Meet the Other Phone. Child-safe in minutes.

Meet the Other Phone.
Child-safe in minutes.

Buy now

Please or to access all these features

Food/recipes

For related content, visit our food content hub.

Special main course ideas

11 replies

OMGitsnotgood · 12/10/2025 23:18

Every year I cook a birthday meal for a good friend, her DH and another couple. This year is a significant birthday so want to make it extra special.

Only dietary requirements are no whole nuts (a digestive issue rarher than an allergy), one of them doesn’t like anything ‘stew like’ so no boeuf boeuf bourguignon or tagine etc. and one doesn’t like steak (but eats beef otherwise)

Recent things I’ve made for this group include duck with plum and star anise sauce; salmon en croute; chicken fattee; seabass and champagne sauce. So along those lines.
id like it to be more special than eg fish pie or lasagne.
I’d like to be able to plate it rather than serve ‘family style’ so that I can decorate the middle often table with flowers and candles.
I’ve lots of ideas for starters and dessert, just need ideas for main course. I’ve lots of cookery books and am looking through them but know how great you all are at suggesting things I wouldn’t have thought of.
Thank you

OP posts:
Waitaminutewheresmejumper · 13/10/2025 03:42

Was thinking lamb shawarma until the plating bit. Beef Wellington or rack of lamb?

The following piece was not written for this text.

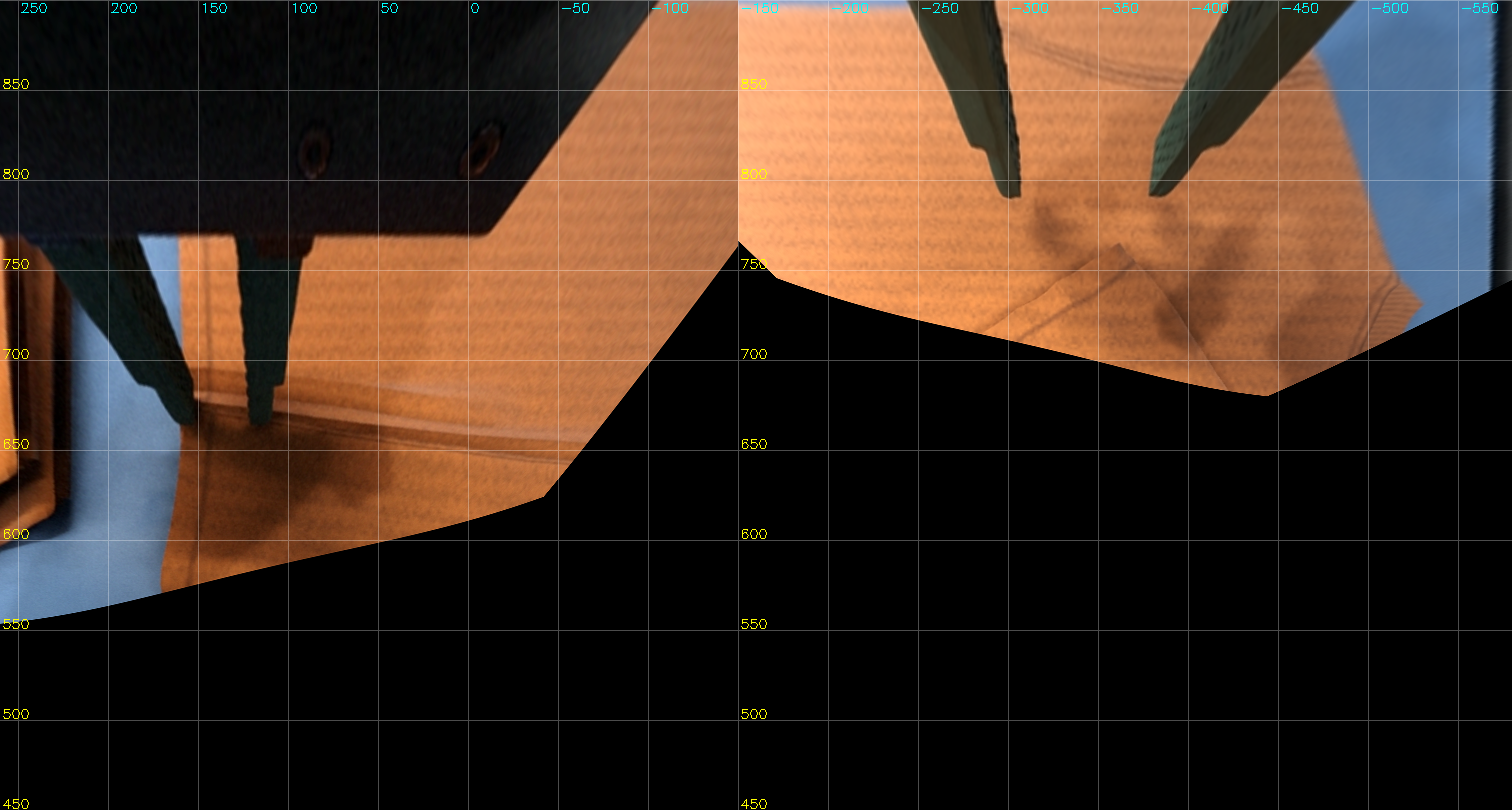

Forgottenmyphone · 13/10/2025 06:08

Lobster Thermidor

OMGitsnotgood · 13/10/2025 07:22

Waitaminutewheresmejumper · 13/10/2025 03:42

Was thinking lamb shawarma until the plating bit. Beef Wellington or rack of lamb?

Excellent suggestions thank uou. The shanks from our butchers are usually too big for one person but could remove from the bone to serve. You lose the visual impact but it’s so tasty and can be bunged in the slow cooker which is helpful prep wise and not at all risky. Will ponder the rack/Wellington. These are all the sorts of things I would serve, thanks

OP posts:
OMGitsnotgood · 13/10/2025 07:24

Forgottenmyphone · 13/10/2025 06:08

Lobster Thermidor

Oh my DH and I both love lobster Thermidor. I’m a decent cook but not sure I‘d be confident in making that. You have however reminded me to see if I can find a restaurant that serves it for DH‘s birthday next month so thank you!

OP posts:
KnickerlessParsons · 13/10/2025 07:46

Coq au vin is nice - not sure if it would be called “stew like” though

Namechange822 · 13/10/2025 07:56

The weather has got really cold and wet, so I’d do a fancy roast.

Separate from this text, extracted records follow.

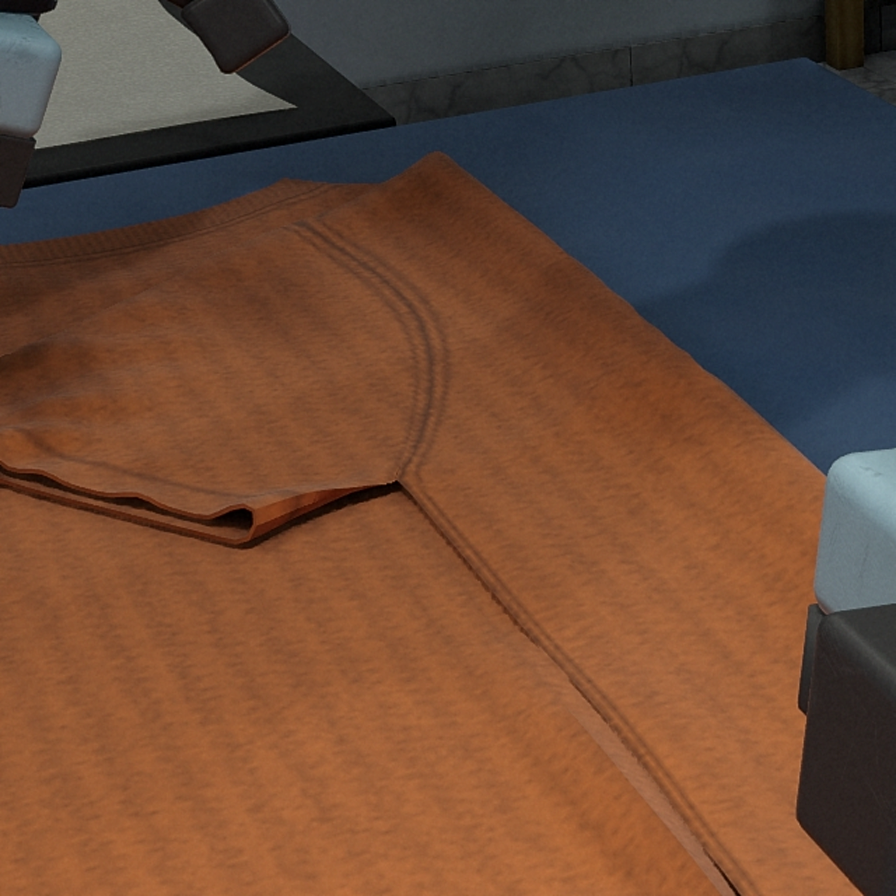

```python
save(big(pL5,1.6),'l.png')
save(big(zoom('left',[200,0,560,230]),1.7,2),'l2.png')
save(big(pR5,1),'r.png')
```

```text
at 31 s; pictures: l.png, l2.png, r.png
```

My favourite is probably slow cooking lamb in the oven. Brown the outside first and then put it in the oven really long and slow - 12 hours if you can - with plenty of red wine and stock in the bottom of the dish and completely sealed in foil. It goes so tender that you can serve it with a spoon!

To plate I’d do something like a parsnip purée onto the plate, then roast potatoes and carrots in the middle, with the lamb balanced on top.

OMGitsnotgood · 13/10/2025 08:01

KnickerlessParsons · 13/10/2025 07:46

Coq au vin is nice - not sure if it would be called “stew like” though

Now there’s something I haven’t made for ages, thank you for that I could make it with whole chicken thighs (tastier than bread IMO) and sit them on top of the sauce so it’s less stew like.

OP posts:
OMGitsnotgood · 13/10/2025 08:02

Namechange822 · 13/10/2025 07:56

The weather has got really cold and wet, so I’d do a fancy roast.

My favourite is probably slow cooking lamb in the oven. Brown the outside first and then put it in the oven really long and slow - 12 hours if you can - with plenty of red wine and stock in the bottom of the dish and completely sealed in foil. It goes so tender that you can serve it with a spoon!

To plate I’d do something like a parsnip purée onto the plate, then roast potatoes and carrots in the middle, with the lamb balanced on top.

That’s a fabulous suggestion, thank you! Am going to find it hard to choose now!

OP posts:
TheSandgroper · 13/10/2025 16:20

Namechange822 · 13/10/2025 07:56

The weather has got really cold and wet, so I’d do a fancy roast.

My favourite is probably slow cooking lamb in the oven. Brown the outside first and then put it in the oven really long and slow - 12 hours if you can - with plenty of red wine and stock in the bottom of the dish and completely sealed in foil. It goes so tender that you can serve it with a spoon!

To plate I’d do something like a parsnip purée onto the plate, then roast potatoes and carrots in the middle, with the lamb balanced on top.

Or you could do similar with a beef brisket which can bring in all the Southern USA rubs and marinades.

BIWI · 13/10/2025 16:24

How about individual beef wellingtons? Make a nice change from a large one, and will also allow you do some more creative plating.